事実、彼に寄り添うリリーは権力を目当てにしていることは明らかだ。
━━本当に、このままでいいの?
ふと、そんなことを思った。
今のコナーは自分から成長しようとしていない。それは周囲にいる人間にも原因があるのではないだろうか。
王族だからと遠慮して意見を言えない貴族や平民、愚かさを助長させるように甘い言葉を囁くリリー。ソフィア様も、王位を継ぐと意志を固められた以上、彼女にとってコナーは敵と言っても差し支えない。

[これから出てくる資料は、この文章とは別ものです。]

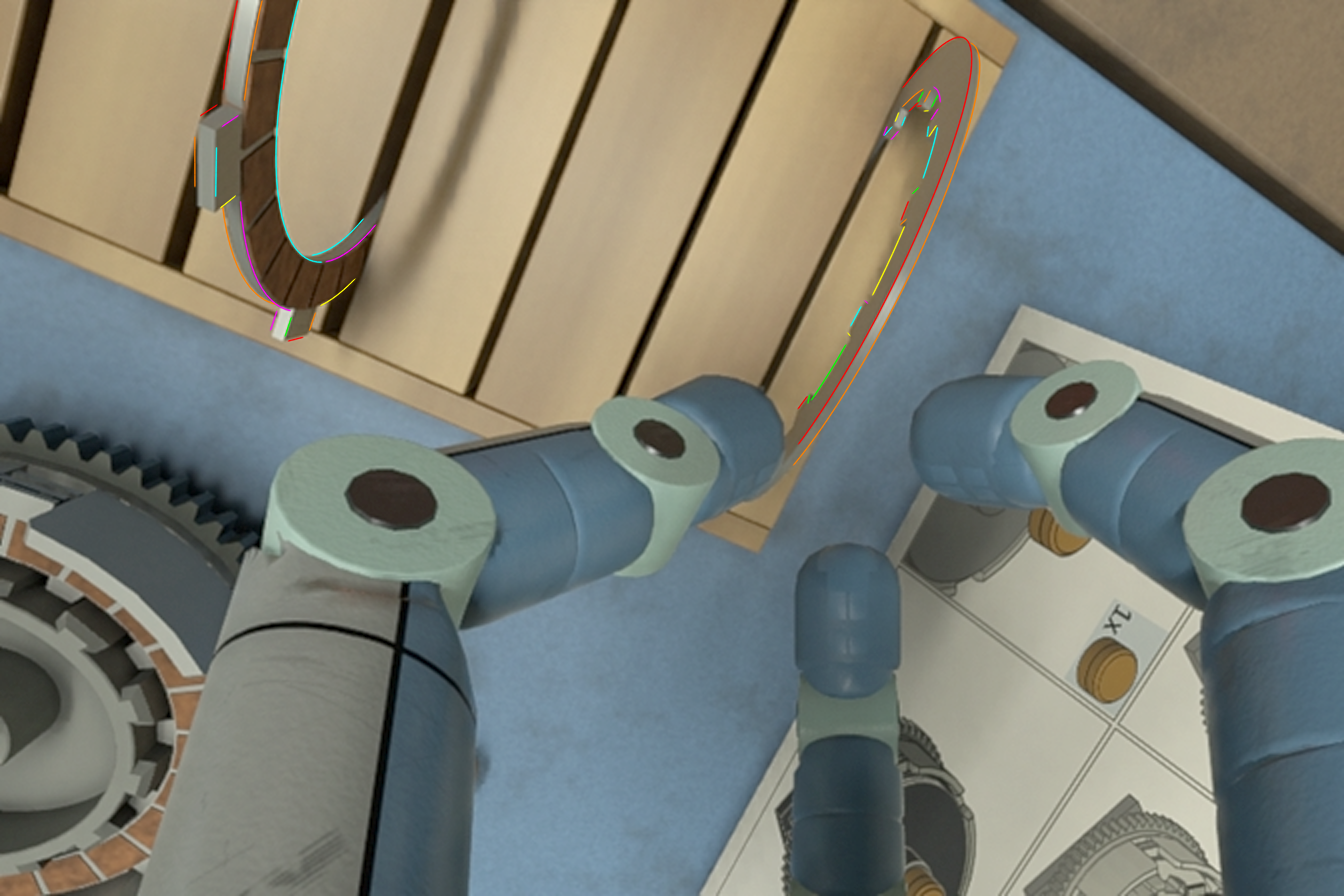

私も、嫌気がさして彼と話すことは少なくなっていた。
私は彼が嫌いだ。その気持ちに偽りはない。
けれど誰かが彼を叱らなければ、彼は変わらない……変われない。
王になれば権力を利用され、王になれなければリリーは自然と彼から離れるだろう。どちらにせよ、彼の未来は明るいものでないはずだ。
ざまぁみろと、笑ってやることは簡単だと思う。
けれど、生憎私はそこまで性格は悪くない。
無視したいくらい嫌いな相手でも、仮にも婚約者で幼馴染だ。
授業が終わり、私から逃げるように教室から出ようとしたコナーの後を追う。
人目が多いところは出来るだけ避けたい。
私は後ろからコナーの首根っこを引っ張ると、ずるずると引きずって校舎裏まで快く同行願った。

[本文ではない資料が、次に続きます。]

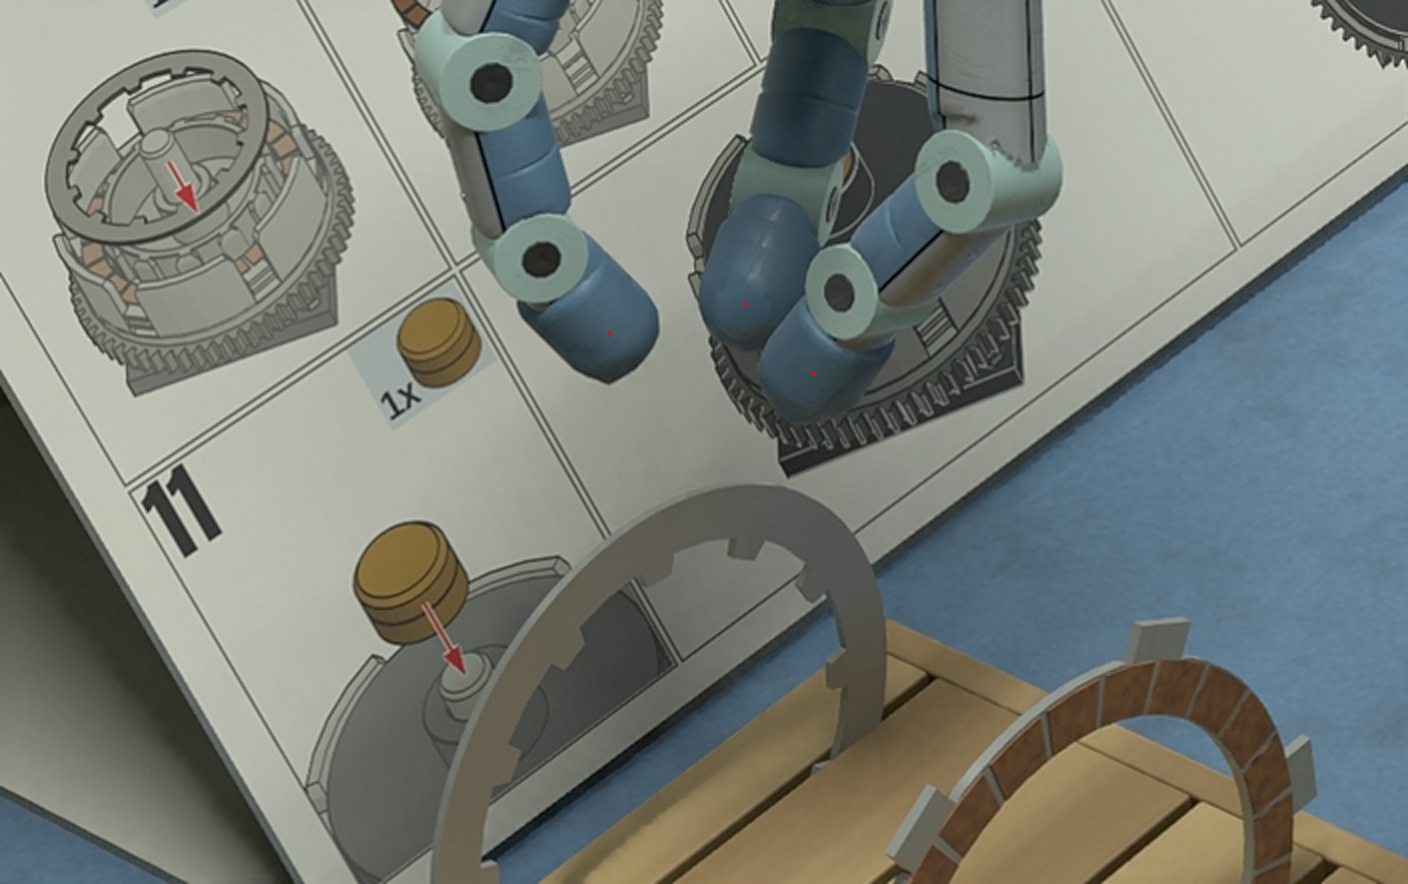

なにやら喚いて暴れているが、こちとら「令嬢たるもの強くあれ」という謎理論を展開した兄によってこれでもかと鍛えられているのだ。舐めんな。
「な、なにをするマーガレット! 不敬だぞ!」
「それは否定しませんが、その前にコナー、あなたの今までの行いを振り返ってはいかがですか? 誰に対してもその不遜な態度、真面目に取り組まない姿勢に挙句の果てには婚約者を差し置いて他の女にご執心。いい身分ですね、流石王子様」
「昔から貴様はそうやってぐちぐちと……!」
あら、意外といいストレス解消になりますね。性格が悪くないというのは撤回する必要がありそうです。
「つまり言いたいことはですね、あなたは大人になりなさいということです。自分自身を顧みて、そしてもっと周りを見なさい。それが出来なければ……」
「で、出来なければなんだ……」
「あなたは一生私の『下』ですね!」
なんて爽快なんでしょう。言ってやったという清々しい気持ちが心の底から湧き上がって、思わず舞い上がってしまいそうになります。

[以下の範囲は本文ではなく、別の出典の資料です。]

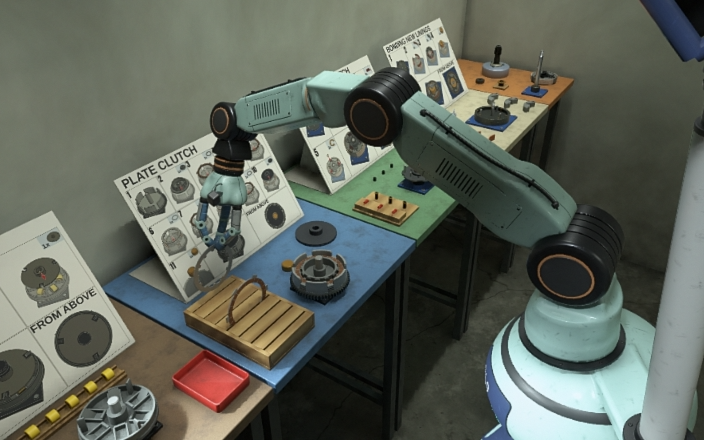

──当初の目的を忘れそうになっているけど、一応焚き付けることには成功したはずだ。 プライドの高いコナーにとって私に見下されることは一番癪に触ることだろうし、これが起爆剤となり成長すればいいのだが……これ以上は私の役目ではない。これからどうするのかは、コナー自身が決めることだ。
私は顔を真っ赤にしたコナーに背を向け、そのまま歩いて行くのだった。